Pro tip # 2391: never become so annoying to the IT staff over minor issues that they decide to pursue automating your entire job, making you unnecessary. Lady crossed a line this morning at 9. By 10 we had approval for the project to build things to replace her functionality entirely. It's 10:45 and we've already got the initial planning done and are writing the framework. She's going to regret her attitude. And buying that house recently, probably.
:D :thumbsup:
 
Pro tip # 2391: never become so annoying to the IT staff over minor issues that they decide to pursue automating your entire job, making you unnecessary. Lady crossed a line this morning at 9. By 10 we had approval for the project to build things to replace her functionality entirely. It's 10:45 and we've already got the initial planning done and are writing the framework. She's going to regret her attitude. And buying that house recently, probably.

*Citizen Kane Clapping Gif*
 
Pro tip # 2391: never become so annoying to the IT staff over minor issues that they decide to pursue automating your entire job, making you unnecessary. Lady crossed a line this morning at 9. By 10 we had approval for the project to build things to replace her functionality entirely. It's 10:45 and we've already got the initial planning done and are writing the framework. She's going to regret her attitude. And buying that house recently, probably.

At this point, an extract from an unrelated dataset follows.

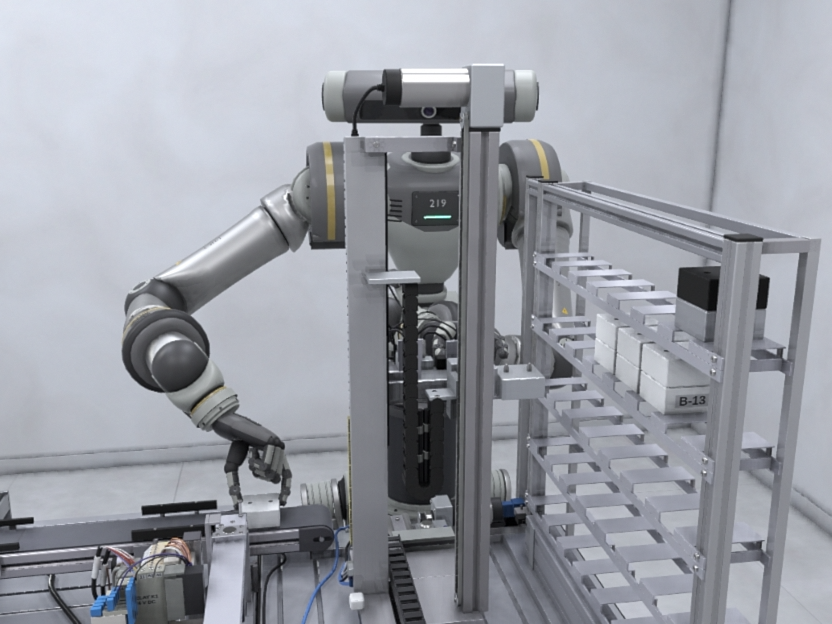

"Go away or I'll replace you with a very small shell script." :D
 
New work kit. And I am delighted that none of the apps were pre-installed and it keeps cycling through downloading and restarting
 
Remember this?

Remember this?

An identical brand-new printer in our other smartcard office is jamming every second or third card. Really getting stuck in there, too. To the point that trying to remove the card makes a very bad crunching noise.

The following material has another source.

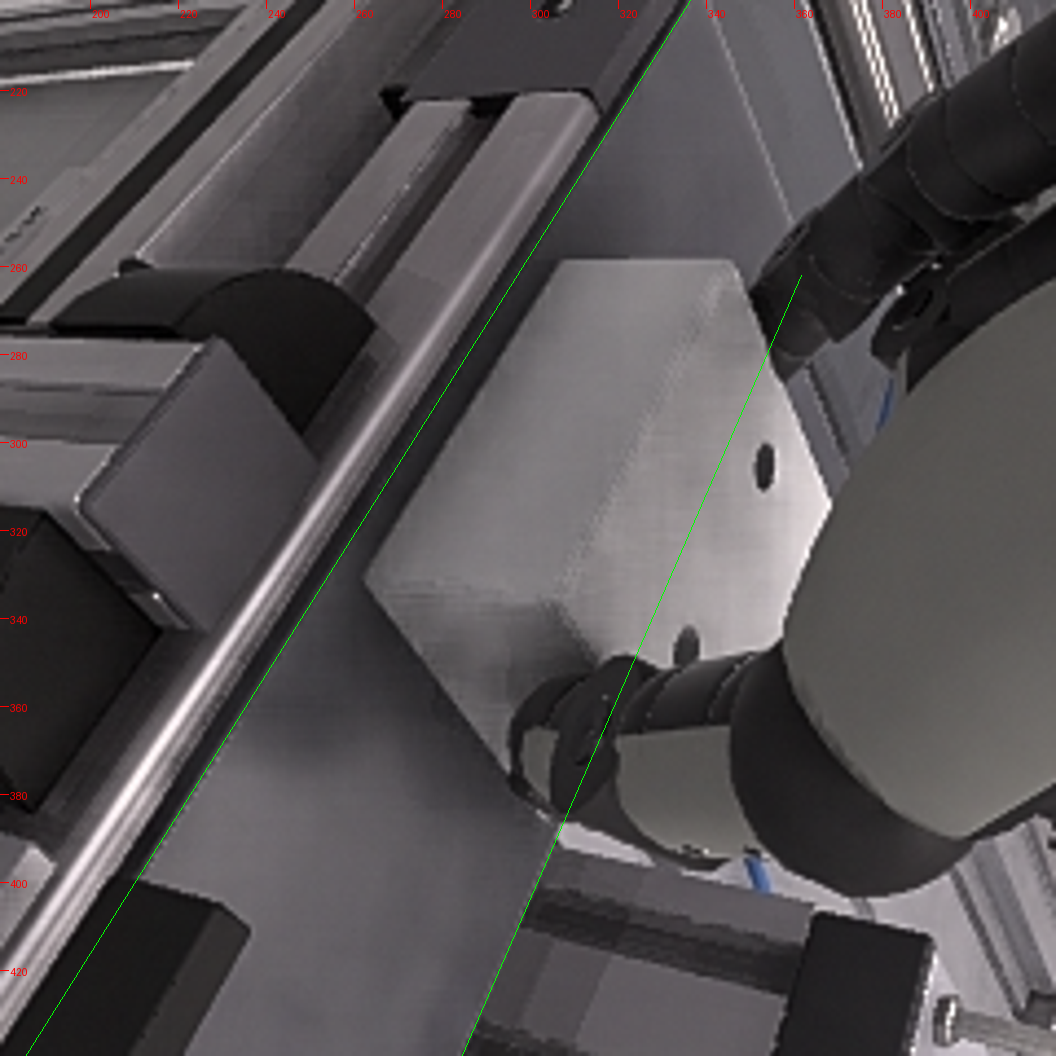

A service call has been made with the vendor. Because this damn thing is doing nothing until it's been looked at by a licensed technician.

These new printers were supposed to make things easier. :mad:
The technician is coming to service the card printers tomorrow. That's only taken them a month.

Today, I'm not even trying to use the printer. I'm just taking and uploading the photos, and I'll print the cards on the old printer upstairs this afternoon, and call them back to the smartcard office to collect them tomorrow.
 
I had just come downstairs to start handing out the cards to people for whom I'd had to print on the old printer upstairs, when the evacuation drill alert sounded.

I was a floor warden for the Bureau of Statistics during the 2016 Census. When we did our evacuation drill over there, we emptied the building of several thousand staff in about 4 and a half minutes. This has... not been as efficient as that. It's also taking forever to file everybody back into the building after it was all over.
 
And on the reverse note, no: not everything imaginable can be automated. This thing I do monthly, which requires running a query nine times, that takes six hundred values as parameters (values that have nothing in common in the database, so they have to be individually listed in the query, I mean, there's nothing distinguishing this list from all the other values it might contain instead), that involves four SQL partitions, five CTEs, eight temp tables, and an hour of pivoting in Excel...no, I can't just "automate" that to have it appear "on a dashboard somewhere" in an application I don't have rights to. Even if the users could agree on the base question of what data they actually want returned (they can't agree, and it's been different every month)!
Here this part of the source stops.